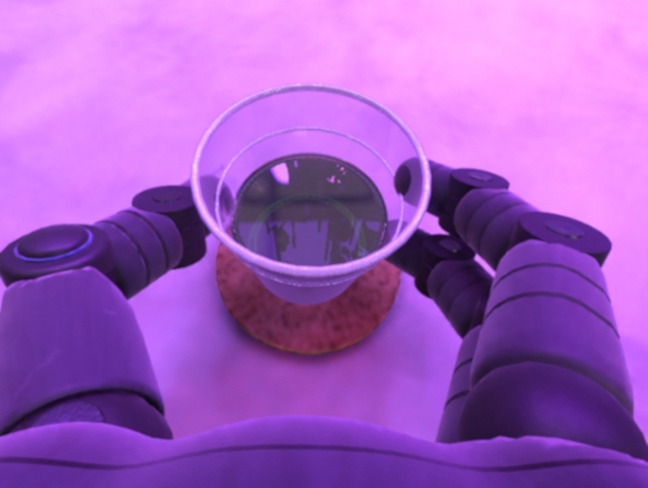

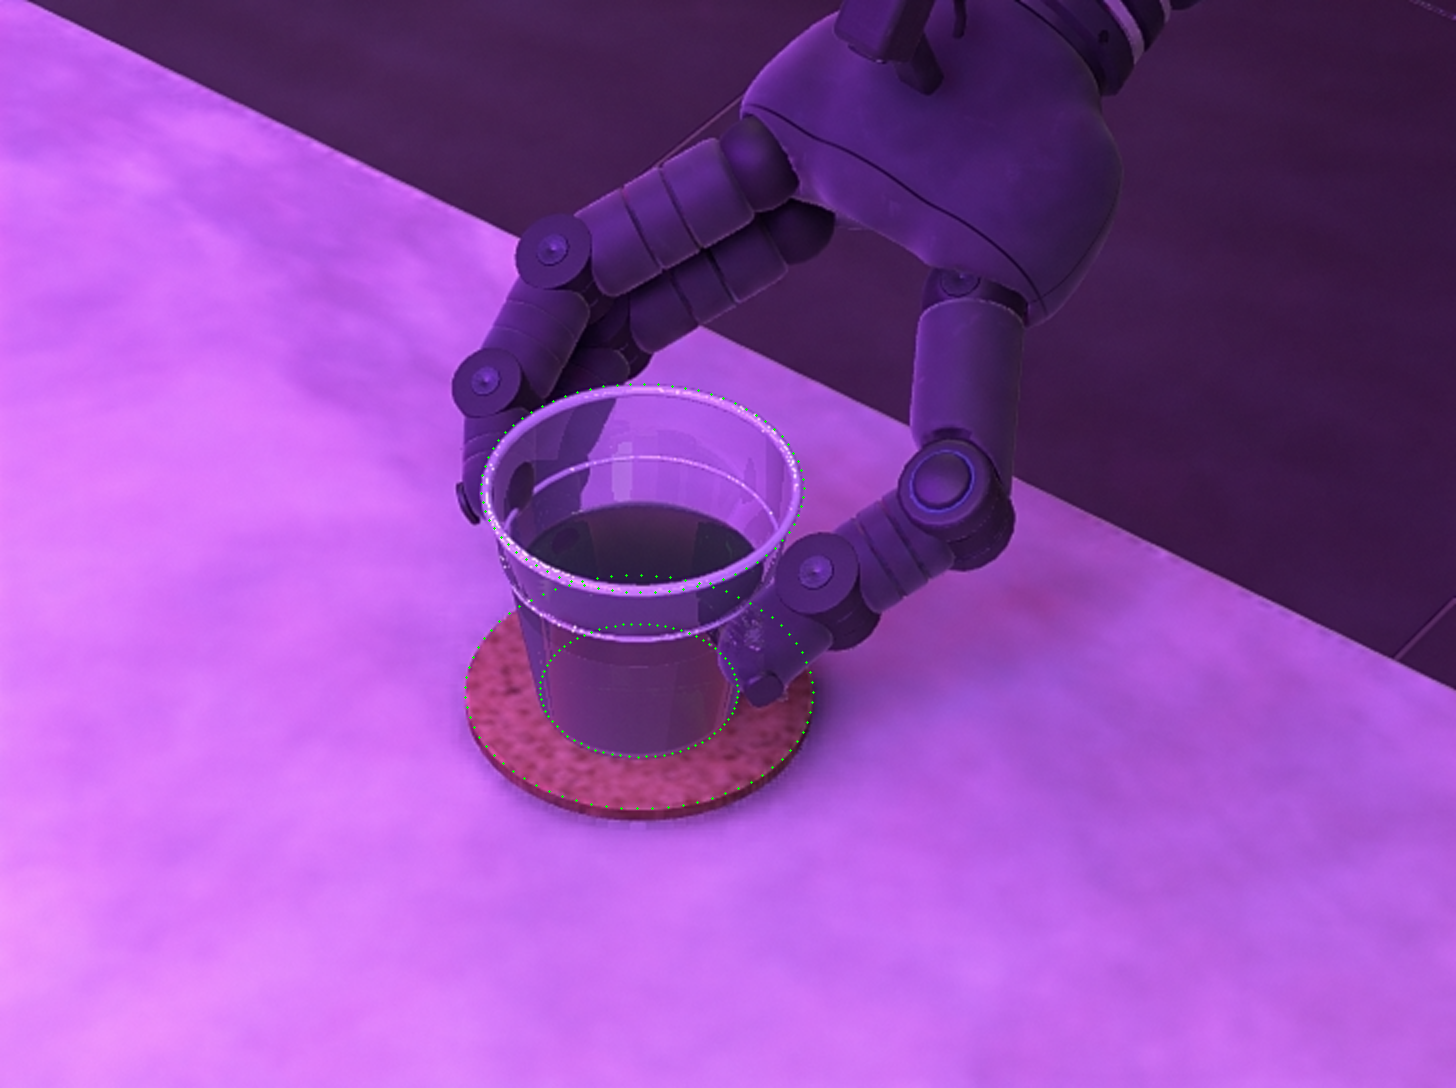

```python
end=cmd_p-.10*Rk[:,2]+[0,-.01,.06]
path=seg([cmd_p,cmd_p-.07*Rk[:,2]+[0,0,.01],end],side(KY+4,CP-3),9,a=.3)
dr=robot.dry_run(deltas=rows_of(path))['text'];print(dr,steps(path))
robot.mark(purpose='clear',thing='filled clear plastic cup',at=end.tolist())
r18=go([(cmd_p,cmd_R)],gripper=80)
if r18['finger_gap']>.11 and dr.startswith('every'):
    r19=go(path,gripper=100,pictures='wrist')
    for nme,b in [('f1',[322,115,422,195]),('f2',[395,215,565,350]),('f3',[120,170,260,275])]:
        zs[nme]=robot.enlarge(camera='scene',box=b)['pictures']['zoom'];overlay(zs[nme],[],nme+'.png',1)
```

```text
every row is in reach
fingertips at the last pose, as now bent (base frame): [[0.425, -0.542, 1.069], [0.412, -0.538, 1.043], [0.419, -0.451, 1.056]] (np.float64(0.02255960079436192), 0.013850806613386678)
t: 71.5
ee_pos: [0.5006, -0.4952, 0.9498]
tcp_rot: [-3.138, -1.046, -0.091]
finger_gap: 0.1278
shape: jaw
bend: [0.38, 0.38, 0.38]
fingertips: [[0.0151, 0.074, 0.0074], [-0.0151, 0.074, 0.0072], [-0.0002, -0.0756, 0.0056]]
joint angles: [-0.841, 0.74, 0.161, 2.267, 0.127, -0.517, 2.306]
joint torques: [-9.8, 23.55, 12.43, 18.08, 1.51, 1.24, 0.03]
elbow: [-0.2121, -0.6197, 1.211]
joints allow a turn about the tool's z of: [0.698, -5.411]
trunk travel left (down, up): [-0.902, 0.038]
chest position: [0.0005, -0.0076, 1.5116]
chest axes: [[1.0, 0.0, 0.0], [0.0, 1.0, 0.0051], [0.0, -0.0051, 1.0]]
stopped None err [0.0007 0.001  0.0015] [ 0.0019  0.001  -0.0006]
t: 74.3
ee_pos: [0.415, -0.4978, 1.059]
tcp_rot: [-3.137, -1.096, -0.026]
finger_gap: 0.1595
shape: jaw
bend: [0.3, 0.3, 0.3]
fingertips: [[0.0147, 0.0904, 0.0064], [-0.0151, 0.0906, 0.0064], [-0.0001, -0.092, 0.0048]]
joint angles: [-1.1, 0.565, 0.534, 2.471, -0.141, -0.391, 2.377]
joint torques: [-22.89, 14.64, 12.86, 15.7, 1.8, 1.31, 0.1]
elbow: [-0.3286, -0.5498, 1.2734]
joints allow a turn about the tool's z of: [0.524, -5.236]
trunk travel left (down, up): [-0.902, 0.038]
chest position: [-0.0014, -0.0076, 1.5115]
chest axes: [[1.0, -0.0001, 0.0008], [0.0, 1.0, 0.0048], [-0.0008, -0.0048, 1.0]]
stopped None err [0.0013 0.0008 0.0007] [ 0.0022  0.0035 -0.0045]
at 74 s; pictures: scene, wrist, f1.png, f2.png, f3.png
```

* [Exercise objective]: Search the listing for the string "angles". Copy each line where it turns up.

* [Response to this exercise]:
joint angles: [-0.841, 0.74, 0.161, 2.267, 0.127, -0.517, 2.306]
joint angles: [-1.1, 0.565, 0.534, 2.471, -0.141, -0.391, 2.377]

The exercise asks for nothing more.